By Roxanne Liu and Kane Wu
BEIJING/HONG KONG (Reuters) -China-focused venture capital fundraising is heading for its weakest first half year in at least eight years, data from researcher Preqin showed, as a teetering economic recovery and Sino-U.S. tensions unsettle investors and startups.
Concern about the impact of a weak business environment on startups’ prospects and valuations means a turnaround in fundraising may take time as venture funds take longer to evaluate potential deals, investors and advisers said.
“The current market presents bifurcated fundraising paths: U.S. dollar funds continue to face a challenging environment with their much more risk-averse investors while RMB (yuan) funds are increasingly relying on state-owned or government-backed investors,” said Weiheng Chen, senior partner and head of Greater China practice at law firm Wilson Sonsini.
“Geopolitical de-risking overhang and economic uncertainties have also been impacting the deal making,” he said.
The drop reflects a turn in fortune for startups in China after years of rapid growth fuelled by ample funding. U.S. security concerns and tit-for-tat trade restrictions have left dollar investors on the sidelines while domestic yuan funding diminished amid China’s post-COVID-19 economic woes.
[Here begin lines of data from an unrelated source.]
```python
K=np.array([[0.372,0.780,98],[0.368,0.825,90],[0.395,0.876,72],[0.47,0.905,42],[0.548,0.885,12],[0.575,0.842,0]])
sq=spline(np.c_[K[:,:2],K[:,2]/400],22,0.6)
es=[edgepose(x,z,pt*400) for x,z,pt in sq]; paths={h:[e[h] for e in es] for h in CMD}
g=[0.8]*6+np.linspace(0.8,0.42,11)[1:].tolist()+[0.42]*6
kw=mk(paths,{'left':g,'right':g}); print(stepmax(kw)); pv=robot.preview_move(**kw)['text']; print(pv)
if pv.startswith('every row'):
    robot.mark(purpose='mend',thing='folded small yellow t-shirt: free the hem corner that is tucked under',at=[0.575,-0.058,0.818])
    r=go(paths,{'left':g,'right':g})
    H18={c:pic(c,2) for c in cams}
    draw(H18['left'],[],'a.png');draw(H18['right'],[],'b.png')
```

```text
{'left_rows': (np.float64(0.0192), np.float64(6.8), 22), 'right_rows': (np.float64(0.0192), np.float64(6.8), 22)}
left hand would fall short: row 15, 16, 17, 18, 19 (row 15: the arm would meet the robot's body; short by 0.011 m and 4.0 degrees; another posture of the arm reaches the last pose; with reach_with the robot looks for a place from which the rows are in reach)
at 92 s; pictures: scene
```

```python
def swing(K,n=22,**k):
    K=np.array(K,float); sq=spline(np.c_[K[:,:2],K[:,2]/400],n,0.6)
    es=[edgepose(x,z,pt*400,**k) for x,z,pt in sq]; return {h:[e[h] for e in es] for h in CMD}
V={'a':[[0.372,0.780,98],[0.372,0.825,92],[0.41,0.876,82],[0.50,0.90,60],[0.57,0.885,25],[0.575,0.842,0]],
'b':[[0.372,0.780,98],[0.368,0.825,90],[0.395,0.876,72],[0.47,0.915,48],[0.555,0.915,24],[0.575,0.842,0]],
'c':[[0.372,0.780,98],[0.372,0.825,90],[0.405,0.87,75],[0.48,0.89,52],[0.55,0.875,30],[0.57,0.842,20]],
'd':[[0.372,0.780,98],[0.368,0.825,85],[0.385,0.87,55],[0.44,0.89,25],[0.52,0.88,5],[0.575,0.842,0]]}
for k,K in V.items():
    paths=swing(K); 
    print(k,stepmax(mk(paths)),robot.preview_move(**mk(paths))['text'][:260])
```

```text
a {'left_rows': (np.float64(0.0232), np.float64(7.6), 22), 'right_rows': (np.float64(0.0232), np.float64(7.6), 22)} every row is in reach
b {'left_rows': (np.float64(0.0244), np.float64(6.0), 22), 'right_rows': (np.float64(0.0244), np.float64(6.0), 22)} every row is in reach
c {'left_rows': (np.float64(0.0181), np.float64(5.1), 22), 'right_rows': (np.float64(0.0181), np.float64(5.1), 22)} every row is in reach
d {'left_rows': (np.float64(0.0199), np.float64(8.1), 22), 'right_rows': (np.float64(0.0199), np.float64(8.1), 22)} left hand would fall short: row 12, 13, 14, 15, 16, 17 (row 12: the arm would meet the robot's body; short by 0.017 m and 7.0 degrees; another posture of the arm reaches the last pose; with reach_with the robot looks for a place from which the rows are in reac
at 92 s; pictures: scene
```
U.S. dollar-denominated fundraising focused on China has reached $610 million so far this year, while yuan-denominated funding totals $1.65 billion, Preqin data showed.
That compared with $4.11 billion and $4.34 billion equivalent in yuan over January-June last year, and was a far cry from their respective peaks of about $5.52 billion in dollar funds raised in the first half of 2018 and $48.22 billion in yuan funds raised in the same period in 2017.
Venture deals by value, at $27.2 billion as of May 30, dropped to the lowest since 2020, when the onset of the coronavirus pandemic derailed business activity.
Only two unicorns – or startups with valuations of $1 billion or more – have been minted in the world’s second-largest economy so far this year, CB Insights data showed.
Consumer sector startups face a prolonged fundraising cycle, said Ji Xing, managing director at financial advisor Lighthouse Capital.
Chip designers could be less attractive to investors, too, due to weaker demand for downstream products, Ji said.
Declining valuations of publicly listed firms and lukewarm investor appetite for initial public offerings have also made it difficult for startups to seek funds, dealmakers said.
“Companies have not been able to achieve desirable valuations in their offshore listings, which have factored into startups’ early stage capital raises as investors assess their exit prospects,” said Ming Jin, managing partner at boutique investment bank Cygnus Equity.
However, a nascent artificial intelligence-generated content (AIGC) sector could spawn meaningful deal activity in the second half of this year, especially for U.S. dollar-denominated venture funds, investors and advisers said.
“Dollar investors tend to focus more on the disruptive opportunities brought by the underlying infrastructure evolvement and are willing to pay more premiums for such opportunities,” said Lighthouse’s Ji.
Wayne Shiong, partner at venture firm China Growth Capital, said he expected a pick-up in venture deals this year mainly driven by top-league, cash-ample funds keen to deploy dry powder that they have been sitting on throughout the pandemic.